El fundamento de emplear este ensayo radica en que algunos mecanismos tumorogénicos son
comunes tanto a plantas como animales, lo cual implica que aquella droga que sirva para
desactivar este mecanismo en una planta, lo puede hacer también en un ser vivo. La única
limitación es que la muestra o extracto a evaluar no tenga actividad antibacteriana propia
frente a Gram (-) ya que puede generar falsos positivos.
La técnica consiste en emplear papas peladas (si son rojizas mejor) previamente esterilizadas
en hipoclorito de sodio durante 20 minutos. Se cortan unas rodajas o discos (1-1,5 cm de
diámetro) con un sacabocados y se colocan en una placa de Petri con agar (no más de 5 discos
por placa). Luego se inocula con 2 ml de caldo de cultivo de A. tumefaciens junto con 8 mg del
extracto a ensayar. Otras muestras se inoculan solo con el caldo de bacteria, ya que serán las
"muestras control". Se incuban las muestras a temperatura ambiente (27ºC) y se sellan las
placas 12-15 días. Finalizado ese lapso de tiempo, se abren las placas y se observarán los
porcentajes de inhibición en la formación de tumores respecto a las muestras control. Se
considera como promisorio aquel extracto o compuesto que generó más del 20% de inhibición.
Actividad Diurética
En estos ensayos se compara el volumen de orina excretado por una rata tratada durante un
período de tiempo con una droga de elección. Generalmente se compara con Hidroclorotiazida
y se administra a grupos de ratas en ayunas. Los mecanismos de acción de las drogas vegetales
diuréticas se llevan a cabo mediante mecanismos acuaréticos, siendo muy escasos los
ejemplos de vegetales que actúen por mecanismos de interferencia de reabsorción tubular de
sodio.
Actividad Espasmolítica
La droga vegetal puede ser administrada antes (efecto antiespasmódico) o después (efecto
espasmolítico). El control se hace generalmente con papaverina (relajante del músculo liso).

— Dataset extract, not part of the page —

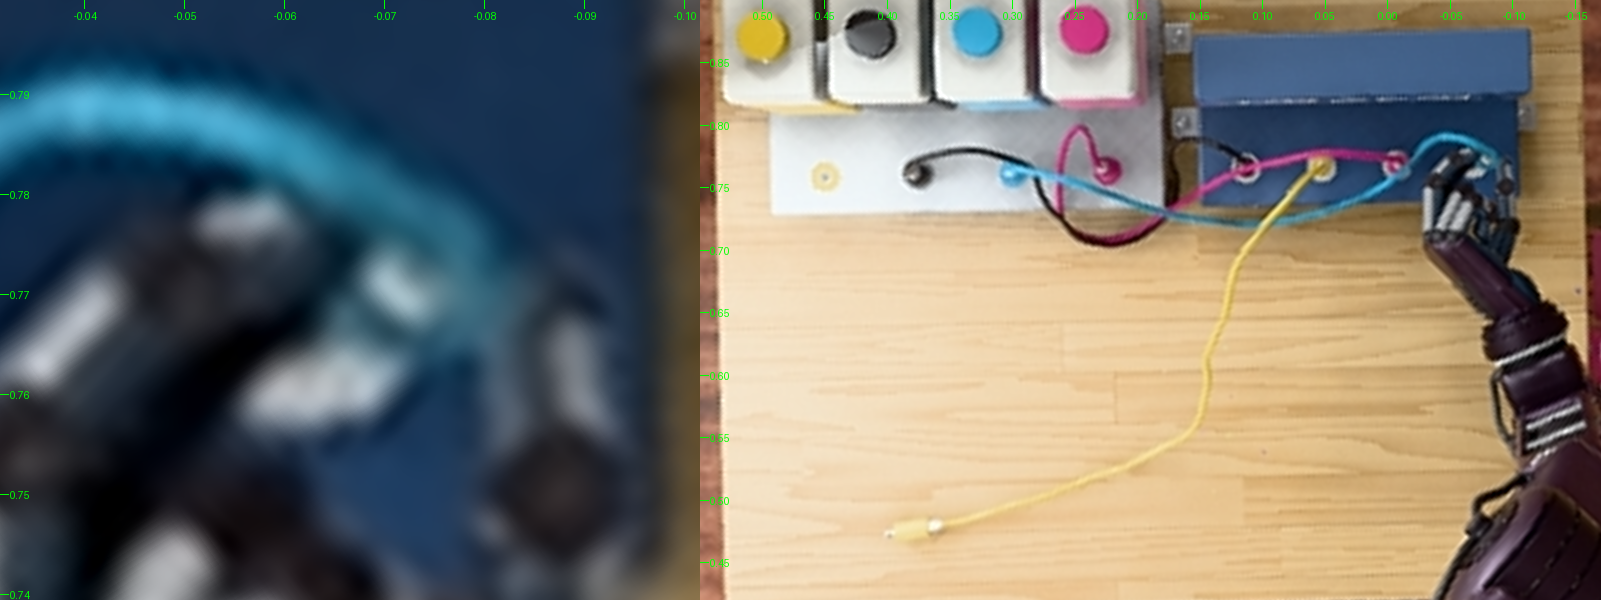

Ejemplos de principios activos antiespasmódicos son flavonoides (apigenina, quercetina,
kaempferol), aceites esenciales (anís, tomillo, ajo, menta, alcaravea, manzanilla), alcaloides
(papaverina, codeína, escopolamina, hioscina, atropina). Podemos decir que el aceite esencial
de menta y la quercetina de la guayaba son dos de los mejores antiespasmódicos vegetales.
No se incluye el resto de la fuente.